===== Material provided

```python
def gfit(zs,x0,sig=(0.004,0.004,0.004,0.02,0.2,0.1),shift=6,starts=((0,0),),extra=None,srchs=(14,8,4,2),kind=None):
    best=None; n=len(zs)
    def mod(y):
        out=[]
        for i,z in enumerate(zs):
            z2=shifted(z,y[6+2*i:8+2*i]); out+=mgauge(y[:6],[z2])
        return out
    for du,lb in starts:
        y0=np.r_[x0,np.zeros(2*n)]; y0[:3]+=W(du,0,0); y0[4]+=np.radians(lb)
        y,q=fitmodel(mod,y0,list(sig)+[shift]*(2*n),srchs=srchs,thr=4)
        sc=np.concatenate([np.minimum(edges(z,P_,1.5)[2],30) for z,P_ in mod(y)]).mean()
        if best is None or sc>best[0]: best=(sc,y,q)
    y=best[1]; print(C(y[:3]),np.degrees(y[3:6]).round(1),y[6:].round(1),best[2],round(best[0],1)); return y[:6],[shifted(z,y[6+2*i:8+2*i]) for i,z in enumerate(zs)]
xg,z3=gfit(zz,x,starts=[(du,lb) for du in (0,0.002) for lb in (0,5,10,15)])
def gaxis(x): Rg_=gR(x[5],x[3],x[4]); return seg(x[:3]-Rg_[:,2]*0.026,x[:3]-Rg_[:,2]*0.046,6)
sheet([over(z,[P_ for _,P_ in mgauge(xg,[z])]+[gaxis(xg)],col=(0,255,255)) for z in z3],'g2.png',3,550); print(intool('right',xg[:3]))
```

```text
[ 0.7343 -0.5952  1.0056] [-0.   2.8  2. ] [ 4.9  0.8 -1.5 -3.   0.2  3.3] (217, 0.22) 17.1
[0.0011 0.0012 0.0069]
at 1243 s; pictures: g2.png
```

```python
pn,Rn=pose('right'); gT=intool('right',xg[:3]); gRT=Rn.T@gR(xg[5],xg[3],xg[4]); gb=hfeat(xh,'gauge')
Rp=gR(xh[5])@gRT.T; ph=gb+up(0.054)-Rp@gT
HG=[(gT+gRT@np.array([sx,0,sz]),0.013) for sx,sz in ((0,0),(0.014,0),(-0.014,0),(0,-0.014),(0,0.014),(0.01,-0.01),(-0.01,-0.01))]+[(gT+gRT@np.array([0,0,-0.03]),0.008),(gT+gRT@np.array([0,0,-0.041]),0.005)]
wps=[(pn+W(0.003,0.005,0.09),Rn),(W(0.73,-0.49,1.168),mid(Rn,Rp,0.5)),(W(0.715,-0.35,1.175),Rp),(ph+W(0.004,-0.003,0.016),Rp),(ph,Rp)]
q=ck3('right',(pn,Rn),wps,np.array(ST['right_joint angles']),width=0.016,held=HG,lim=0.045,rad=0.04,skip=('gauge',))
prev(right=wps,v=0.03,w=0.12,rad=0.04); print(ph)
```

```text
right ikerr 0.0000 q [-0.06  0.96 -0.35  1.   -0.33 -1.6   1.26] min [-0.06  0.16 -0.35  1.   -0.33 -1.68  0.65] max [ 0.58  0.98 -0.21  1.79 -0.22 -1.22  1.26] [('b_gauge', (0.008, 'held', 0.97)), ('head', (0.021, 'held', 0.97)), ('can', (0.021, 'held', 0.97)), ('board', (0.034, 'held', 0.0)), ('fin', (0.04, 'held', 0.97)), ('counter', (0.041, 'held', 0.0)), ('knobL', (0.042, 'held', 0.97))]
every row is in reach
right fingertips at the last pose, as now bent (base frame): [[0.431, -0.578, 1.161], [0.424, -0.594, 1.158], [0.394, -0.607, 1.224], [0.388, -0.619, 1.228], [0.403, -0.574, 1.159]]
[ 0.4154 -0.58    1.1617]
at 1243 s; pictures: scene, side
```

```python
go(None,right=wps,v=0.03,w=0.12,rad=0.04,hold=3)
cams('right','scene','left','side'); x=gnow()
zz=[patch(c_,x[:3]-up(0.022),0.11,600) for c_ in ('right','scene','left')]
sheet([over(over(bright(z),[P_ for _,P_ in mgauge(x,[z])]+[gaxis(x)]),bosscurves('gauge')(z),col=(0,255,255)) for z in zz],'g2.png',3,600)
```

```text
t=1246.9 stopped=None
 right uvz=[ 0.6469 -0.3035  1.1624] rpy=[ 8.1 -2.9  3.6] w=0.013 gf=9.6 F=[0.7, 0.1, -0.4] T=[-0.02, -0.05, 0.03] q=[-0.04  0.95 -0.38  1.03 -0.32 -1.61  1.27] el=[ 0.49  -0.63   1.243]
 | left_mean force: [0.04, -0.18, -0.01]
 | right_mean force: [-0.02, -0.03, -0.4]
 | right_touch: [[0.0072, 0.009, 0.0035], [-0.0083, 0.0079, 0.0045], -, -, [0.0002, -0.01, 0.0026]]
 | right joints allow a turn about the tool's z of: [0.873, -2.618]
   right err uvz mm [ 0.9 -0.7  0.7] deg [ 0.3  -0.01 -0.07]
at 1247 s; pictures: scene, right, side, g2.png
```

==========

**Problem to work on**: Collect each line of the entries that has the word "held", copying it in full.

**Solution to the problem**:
q=ck3('right',(pn,Rn),wps,np.array(ST['right_joint angles']),width=0.016,held=HG,lim=0.045,rad=0.04,skip=('gauge',))
right ikerr 0.0000 q [-0.06  0.96 -0.35  1.   -0.33 -1.6   1.26] min [-0.06  0.16 -0.35  1.   -0.33 -1.68  0.65] max [ 0.58  0.98 -0.21  1.79 -0.22 -1.22  1.26] [('b_gauge', (0.008, 'held', 0.97)), ('head', (0.021, 'held', 0.97)), ('can', (0.021, 'held', 0.97)), ('board', (0.034, 'held', 0.0)), ('fin', (0.04, 'held', 0.97)), ('counter', (0.041, 'held', 0.0)), ('knobL', (0.042, 'held', 0.97))]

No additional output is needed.